Обычно я тихонько приближался к вороньей стае, а потом вдруг выбрасывал руки к небу и издавал такой вопль, что все вороны до единой взмывали вверх; и в их многочисленности мы просто потерялись – и я, и стадо овец. Словно бы черная туча бросила тень на землю, а гром их карканий и их сумасшедший лет были везде и всюду Тут я уже забывал о каком-то соревновании с ними. Я стоял задрав голову, и не было ничего, кроме этих черных крыльев и карканий, как бы перебивающих друг друга. И кроме этого хаотического движения, от которого у тебя кружилась голова и которое уносило тебя в некое непонятное и неизвестное тебе место. Словно в далекий город, который и был городом ворон, полным их криков и гомона. И я стоял и ждал – и когда вороны чуть успокаивались, я видел, что я и впрямь в незнакомом месте. И в высоте гор я видел людей, которых никогда в жизни не видел, и слышал голоса, которые раньше только слышал, но не видел их владельцев. И кто-то указал мне на мужчину, который по ночам бежал куда-то по переулку, и сказал: вот твой отец, – а я его не узнавал. И я видел женщину, упавшую на пороге дома, она билась в агонии, а мужчины с размаху дробили все ее ребра и ее зубы прикладами винтовок – и кто-то сказал: это твоя мать, – а я ее не узнавал. И старика я видел, он не был слеп, но притворялся слепым, и он тащил этого убегающего мужчину, но при этом делал вид, будто мужчина тащит старика. И кто-то сказал, что это твой дед, а я его не узнавал; и еще сильнее кружилась у меня голова, и мне до смерти хотелось вырваться из этого города, и крик ворон опять стал таким невыносимо громким, что заглушал и заполнял всё… И так оно продолжалось, пока я сам не приходил в себя или пока меня кто-нибудь не окликал, пока стадо не терялось из вида или пока опять не возникал передо мной Хадиш, который пас коров и волов, и, как правило, на равнине, а не в горах, потому что в горах не растет трава, пригодная для коров, и чтобы понять это, не нужно быть коровой…
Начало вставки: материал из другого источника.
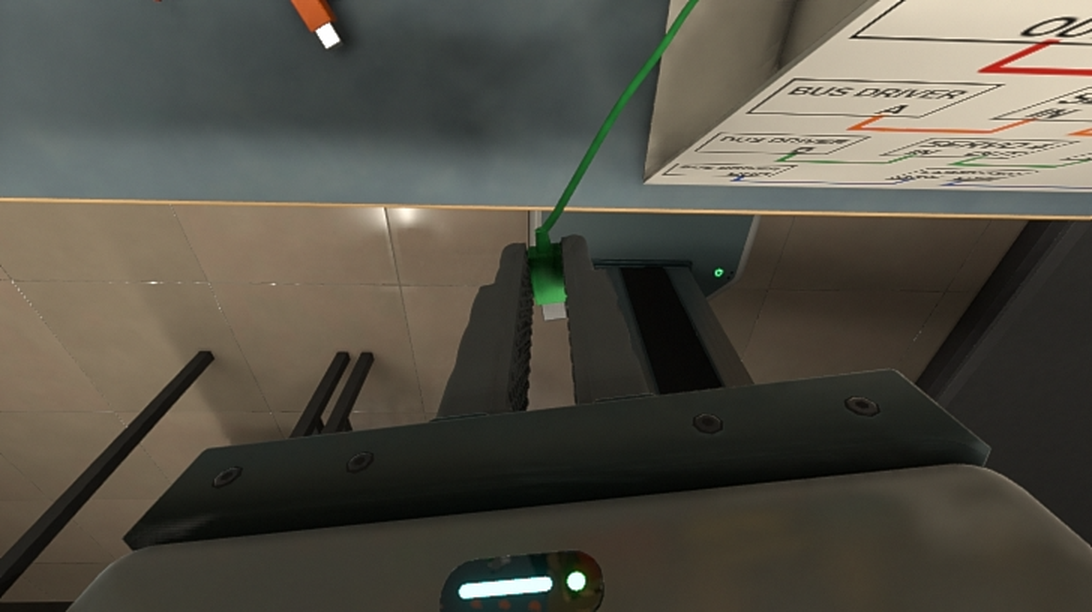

Не знаю, почему эти странные видения приходят ко мне и терзают меня… Уж я вовсю пытаюсь думать о чем-то другом, получше этого, чтобы прийти в хорошее настроение. Например, о том, что человек тогда знает истинную цену чего-то, когда он много потрудился, как, например, говорят пословицу: «Он рукой двери не откроет» – имеют в виду, что человек так сильно устал, так вымотался, настолько его руки другим заняты, что их даже для двери не освободить. Вот и я с таким же трудом собирал пшеницу и ячмень – чтобы ни соломинки в зерне не осталось – и всё зерно высыпал на особое полотно, и то рассматривал его кучи, то перебирал их горстями, или такой вот струйкой из руки пускал зерно назад в кучку, и так мне было хорошо, так приятно, ведь это были зерна, которые я поднял со стерни колосок за колоском, ради этого я столько наклонялся, что и разогнуться-то после не сразу мог, – и даже мне самому потом было трудно поверить, что всё это крупное золотое отборное зерно я нашел на той самой земле, на которой, на первый взгляд, ничего нет, кроме комков сухой глины да мелких кузнечиков.
Но что было, то было.
Вот мои глаза – чего они только не видали!
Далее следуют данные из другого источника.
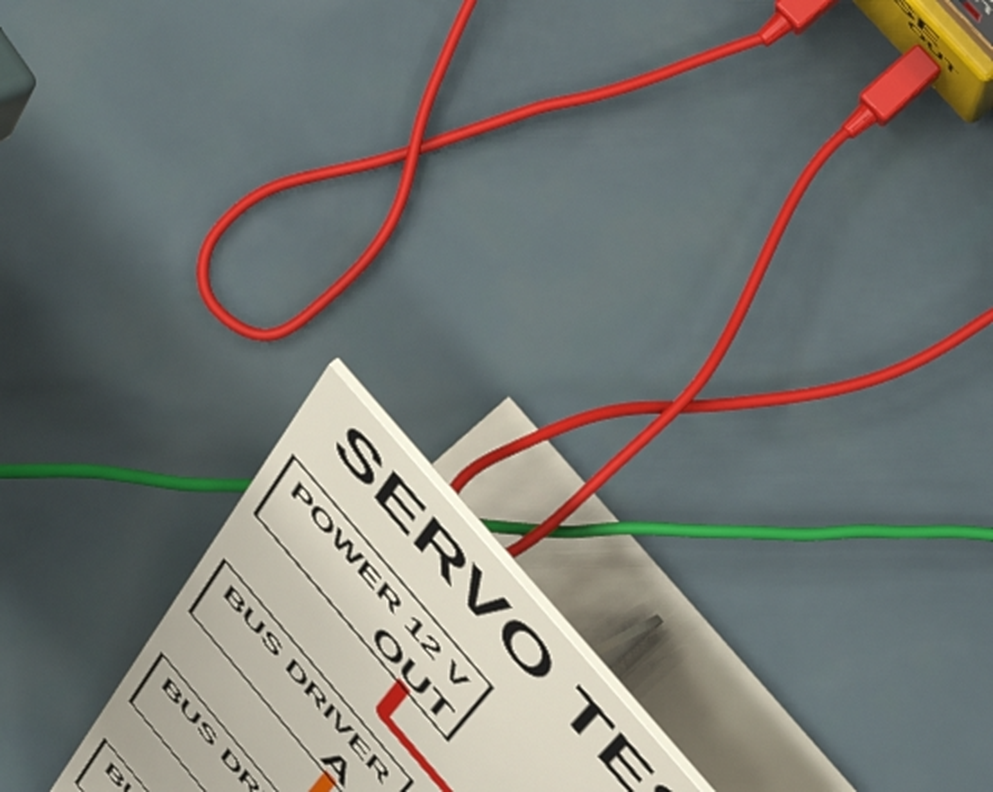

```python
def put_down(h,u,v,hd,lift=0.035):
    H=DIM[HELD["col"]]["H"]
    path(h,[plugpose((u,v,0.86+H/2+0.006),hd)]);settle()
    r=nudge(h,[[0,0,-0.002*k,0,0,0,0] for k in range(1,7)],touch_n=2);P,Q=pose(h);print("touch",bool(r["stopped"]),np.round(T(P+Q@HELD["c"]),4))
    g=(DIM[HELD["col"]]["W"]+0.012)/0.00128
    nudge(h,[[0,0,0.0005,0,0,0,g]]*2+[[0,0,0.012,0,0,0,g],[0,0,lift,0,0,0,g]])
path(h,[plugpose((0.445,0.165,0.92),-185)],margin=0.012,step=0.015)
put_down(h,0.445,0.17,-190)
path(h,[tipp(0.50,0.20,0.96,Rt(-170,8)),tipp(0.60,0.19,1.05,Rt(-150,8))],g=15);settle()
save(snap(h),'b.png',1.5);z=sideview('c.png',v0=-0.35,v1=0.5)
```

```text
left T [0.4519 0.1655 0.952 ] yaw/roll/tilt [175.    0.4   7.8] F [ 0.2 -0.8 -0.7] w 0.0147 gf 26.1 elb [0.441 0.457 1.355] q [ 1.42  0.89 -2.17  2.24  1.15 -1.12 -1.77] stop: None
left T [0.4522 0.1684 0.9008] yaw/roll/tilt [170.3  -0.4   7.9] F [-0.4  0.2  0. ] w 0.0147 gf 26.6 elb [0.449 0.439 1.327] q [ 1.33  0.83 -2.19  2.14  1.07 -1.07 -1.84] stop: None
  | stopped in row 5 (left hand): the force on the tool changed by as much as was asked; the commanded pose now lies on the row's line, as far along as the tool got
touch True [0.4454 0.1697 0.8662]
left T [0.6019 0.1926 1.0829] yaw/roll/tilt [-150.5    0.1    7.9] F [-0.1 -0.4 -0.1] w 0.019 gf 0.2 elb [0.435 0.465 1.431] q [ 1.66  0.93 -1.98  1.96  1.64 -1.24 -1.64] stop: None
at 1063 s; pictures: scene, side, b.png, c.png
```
Это меня успокаивало и давало надежду. Не знаю, почему. Словно в безнадежности была тайная доля надежды. Деньги, которые платил мне Йавар, я складывал в жестянку, а ее закапывал возле помойки, в развалинах позади нашего дома. Естественно, пряча свою жестянку, я всё время внимательно оглядывался по сторонам, чтобы никто меня не заметил.
У маленьких ребятишек такой нюх, что нос собаки перед ним ничто. Потому я всё время был начеку, ибо, если найдут мой клад, все труды пойдут прахом, и я для страховки не раз менял место, куда закапывал жестянку, так что порой уже сам с трудом его находил.